Traffic Control for Plant Immunity and Receptor Kinases

In our attempts to understand the full nature of the interactions that occur between a potential pathogen and its host, we are elucidating the transport processes that are engaged by the plant’s immune system. Our main research focus has been how transport processes regulate defence activation. Combining genetic, molecular and biochemical approaches with cell biology we have comprehensively dissected the subcellular transport pathways dependent upon microbial stimulation. Our studies have revealed that clathrin- and ESCRT-mediated endosomal trafficking is required for plant defence and is important for stomatal immunity.
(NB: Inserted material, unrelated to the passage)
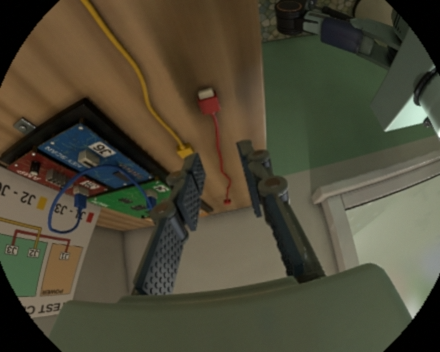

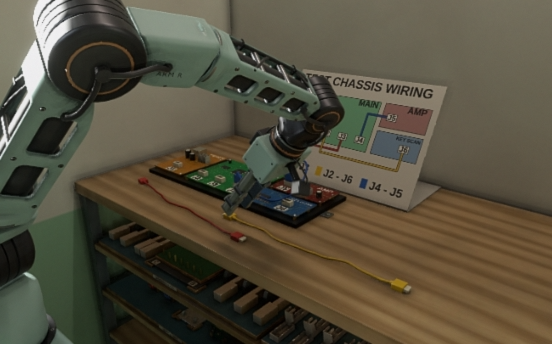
To identify mechanistic and functional elements of transport-regulated immunity, we focus on how the pattern recognition receptors (PRRs), the primary sensors of the plant’s immune system, are transported through the cell. PRRs are receptor kinases and receptor-like proteins that must be presented at the plasma membrane to recognize potentially infectious pathogens and trigger immunity. We found that PRRs representing different protein families are endocytosed in a ligand-induced and BAK1/SERK3 co-receptor dependent manner. Together with the finding that activated PRRs (FLS2, EFR, PEPR1) traffic via a common endosomal pathway, this suggests a role of endocytosis in the regulation of receptor abundance at the plasma membrane triggered by ligand perception. Furthermore, endocytosis of activated FLS2 is mediated by clathrin and involves sorting by the ESCRT machinery. This indicates a link between transport processes involved in defence and PRR trafficking. Understanding these mechanisms is providing novel insights into the regulation of plant immunity. This work is supported by the Gatsby Charitable Foundation and a grant by the European Research Council (ERC).